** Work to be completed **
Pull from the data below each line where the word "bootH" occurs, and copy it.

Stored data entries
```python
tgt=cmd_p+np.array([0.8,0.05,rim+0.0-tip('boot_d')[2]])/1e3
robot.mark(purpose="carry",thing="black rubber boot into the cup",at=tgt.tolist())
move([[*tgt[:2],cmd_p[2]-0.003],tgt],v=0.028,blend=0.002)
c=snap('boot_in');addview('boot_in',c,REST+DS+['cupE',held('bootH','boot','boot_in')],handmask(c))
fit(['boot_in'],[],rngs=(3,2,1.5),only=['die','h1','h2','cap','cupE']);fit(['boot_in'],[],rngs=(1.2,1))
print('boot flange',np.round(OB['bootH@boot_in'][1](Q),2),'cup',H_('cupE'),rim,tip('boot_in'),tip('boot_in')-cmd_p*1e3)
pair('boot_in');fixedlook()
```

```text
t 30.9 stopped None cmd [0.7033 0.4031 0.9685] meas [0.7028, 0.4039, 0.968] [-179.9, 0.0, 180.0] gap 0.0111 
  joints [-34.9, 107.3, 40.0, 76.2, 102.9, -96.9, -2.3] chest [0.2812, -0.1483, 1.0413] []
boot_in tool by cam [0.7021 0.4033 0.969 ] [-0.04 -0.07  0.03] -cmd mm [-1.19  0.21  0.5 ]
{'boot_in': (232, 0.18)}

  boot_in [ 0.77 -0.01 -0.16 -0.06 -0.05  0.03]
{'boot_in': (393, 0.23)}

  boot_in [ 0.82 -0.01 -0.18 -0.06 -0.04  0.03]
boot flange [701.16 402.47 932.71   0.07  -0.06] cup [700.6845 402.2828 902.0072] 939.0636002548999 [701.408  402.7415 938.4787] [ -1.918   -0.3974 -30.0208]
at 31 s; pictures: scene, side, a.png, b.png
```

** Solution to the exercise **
c=snap('boot_in');addview('boot_in',c,REST+DS+['cupE',held('bootH','boot','boot_in')],handmask(c))
print('boot flange',np.round(OB['bootH@boot_in'][1](Q),2),'cup',H_('cupE'),rim,tip('boot_in'),tip('boot_in')-cmd_p*1e3)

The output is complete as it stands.